Лосев глянул на Таню, на знакомую незнакомку, в милое это лицо в который раз всмотрелся, чтобы снова сдвинуть в памяти день нынешний со днем минувшим. Вдруг все показалось ему проще простого. Ну, разлучила их жизнь, а теперь свела. Перед ним дочь его, родная кровь его. Сюжет был не совсем обычен. Лосев даже и сейчас, в миг всепонимания, в миг обретения простых мыслей, признавал, что вступил в сюжет на редкость необычный, какой-то из зарубежных фильмов, может быть, но уж никак не из нашей жизни. Тем лучше, тем лучше! Почему лучше, про это не додумывалось. Это уже была сложная мысль, а он жил в простых сейчас. Он проведет тут с недельку, а потом вернется домой, забрав с собой Таню, дочь. Она поживет у него, у своего отца, пооглядится. Вместе они потом решат, где ей жить. Скорее всего, он уговорит ее перебраться в Москву, к нему. Места хватит. Жена станет возражать? А он не станет слушать эти возражения. Случилось чудо, он обрел дочь, он необходим ей. Вот и все.

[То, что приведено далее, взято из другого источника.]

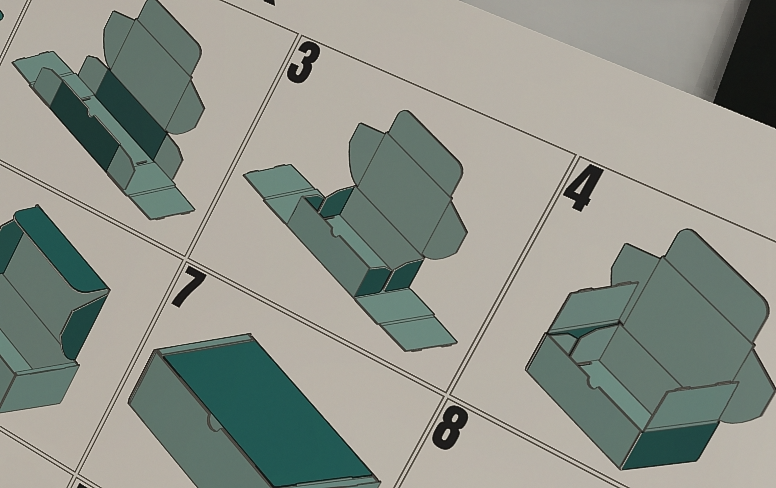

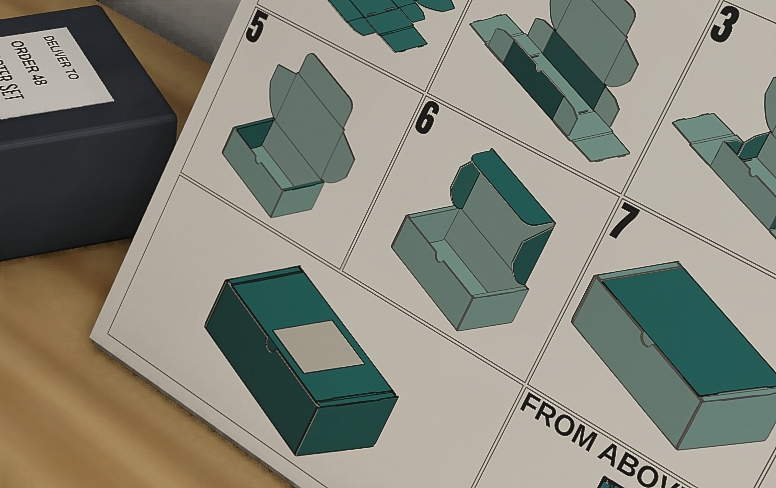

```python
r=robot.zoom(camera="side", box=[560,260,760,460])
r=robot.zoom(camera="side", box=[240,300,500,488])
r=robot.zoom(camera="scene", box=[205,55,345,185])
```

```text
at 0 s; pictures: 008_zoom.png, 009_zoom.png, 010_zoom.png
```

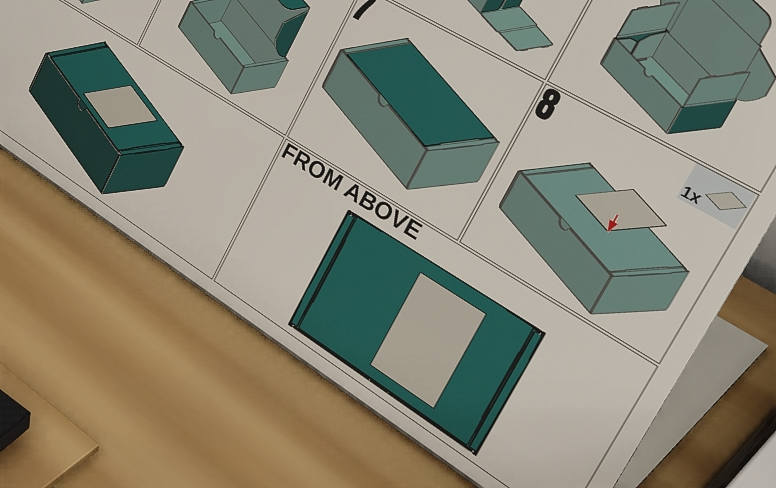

— Что-то вы все решаете, Андрей Андреевич, — сказала Таня. — И, кажется, и за меня. Напрасно. Ведь мы уговорились: развеем легенду.

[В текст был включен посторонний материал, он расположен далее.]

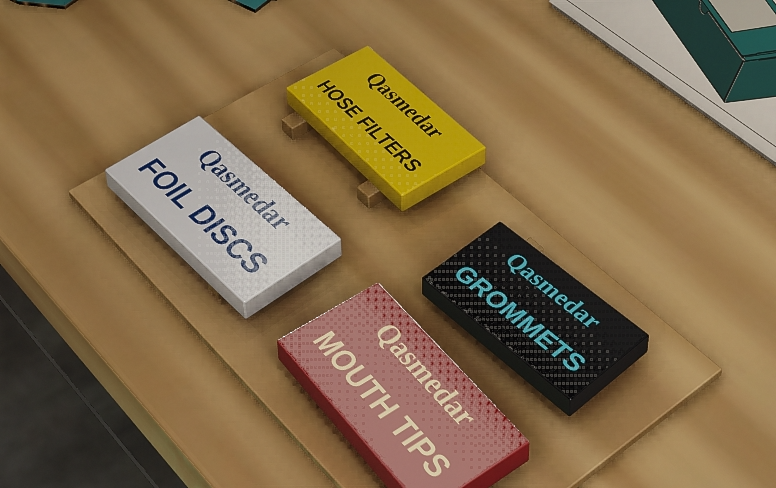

— А я вот поверил в эту легенду. Да, решаю. Хотите, помогу вам перебраться в Москву? Там, в Москве, отныне вас ждет дом и ваша собственная в нем комната. С балконом, который смотрит в тихий переулок. Вам понравится. Сперва погостите, пооглядитесь, а потом…
Таня отрицательно качнула головой.
— Ну, не останетесь, будете наезжать.
Таня снова качнула головой. Нина так же вот, с ним не соглашаясь, медленно поводила головой. Вся в Нину, только в нее. Себя он в Тане не находил.
— Развеем легенду, — сказала Таня.
— Зачем это вам? Ну, легенда! Пусть! В ней так много от правды, что можно и поверить. Не зря же Нина…
— Зачем? А вот затем, чтобы жить в правде. Мама выдумала себе сказку. Это ее право. Может быть, так ей было легче. Мне легче — без сказок. Почему вы не хотите понять меня?